大造じいさんとガン (偕成社文庫3062)

大造じいさんとガン (偕成社文庫3062)

  • 作者:椋 鳩十
  • 発売日: 1978/03/01
  • メディア: 単行本(ソフトカバー)
 

小学校5年生のほとんどの国語教科書で収録されている。物語は猟師の大造じいさんと、残雪という賢いがんのリーダーの知恵比べ。警戒心が強く、うまく仲間を逃がす残雪のせいで、大造じいさんは不猟に悩まされている。罠をはるが、最初に一羽捕まえただけで後は残雪の知恵のせいでことごとく失敗する。3年目、最初に捕まえたがんをおとりにして今度こそがんを捕まえようとする。だが、はやぶさが群れを襲った。はやぶさは、人間に飼われているうちに野生を失って遅れたおとりのがんを狙う。だが残雪が仲間を助けようと攻撃をかける。チャンス到来! しかし大造じいさんは、結局撃てず、地上に落ちた二羽に駆け寄り残雪を助けた。手当をした後翌年の春、残雪を仲間のもとに返してやる。次も堂々と戦おうと、声をかけて・・・。と、まぁなるほどスポーツマンシップ的、教科書的にまとめているけれど正直私は首を傾げた、宮沢賢治の「なめとこ山の熊」と比べてみると、この猟師の小十郎は一家七人を養えるだけの畑がなく、熊に申し訳なく思いつつも撃ち殺さなくてはならない。しかも優秀な猟師であるのに、せっかくとった熊の毛皮や肝は、まちで買いたたかれ、さいごには熊に殺されるが小十郎を殺すつもりではなかったと山中の熊が小十郎を悼む。
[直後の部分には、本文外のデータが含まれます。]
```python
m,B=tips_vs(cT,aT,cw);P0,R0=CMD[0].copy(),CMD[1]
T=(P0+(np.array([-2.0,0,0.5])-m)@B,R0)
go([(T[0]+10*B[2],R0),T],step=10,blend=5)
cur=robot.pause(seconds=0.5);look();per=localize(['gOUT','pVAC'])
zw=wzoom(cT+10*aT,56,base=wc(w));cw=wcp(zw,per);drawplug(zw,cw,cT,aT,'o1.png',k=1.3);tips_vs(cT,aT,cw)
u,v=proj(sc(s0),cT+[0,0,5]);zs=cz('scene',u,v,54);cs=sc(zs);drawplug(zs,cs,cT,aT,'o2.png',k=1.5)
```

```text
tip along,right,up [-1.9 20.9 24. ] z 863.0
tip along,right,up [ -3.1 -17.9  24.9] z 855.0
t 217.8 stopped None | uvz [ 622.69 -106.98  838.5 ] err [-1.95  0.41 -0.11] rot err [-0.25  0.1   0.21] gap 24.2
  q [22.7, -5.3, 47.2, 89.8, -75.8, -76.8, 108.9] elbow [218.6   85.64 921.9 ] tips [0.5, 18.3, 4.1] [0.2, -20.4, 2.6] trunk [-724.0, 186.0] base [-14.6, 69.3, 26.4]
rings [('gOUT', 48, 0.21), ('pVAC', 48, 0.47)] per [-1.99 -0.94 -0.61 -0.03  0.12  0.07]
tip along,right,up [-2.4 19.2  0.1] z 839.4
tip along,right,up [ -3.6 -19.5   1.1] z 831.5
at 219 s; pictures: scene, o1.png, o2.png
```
こういうのがフェアじゃないのかしらん? 大造じいさんは、がんを捕まえる必然性があったのだろうけどそれが書かれていないので、狩りが失敗しても大造じいさんは悔しいだけ!? それに対して狩りの成功はがんにとっては命がけなんだけど・・・と思ってしまったのだ。これはスポーツハンティングなのか? だとしたら、残雪や、今後とも絶対に大造じいさんになぞつかまらないでいてくれよ!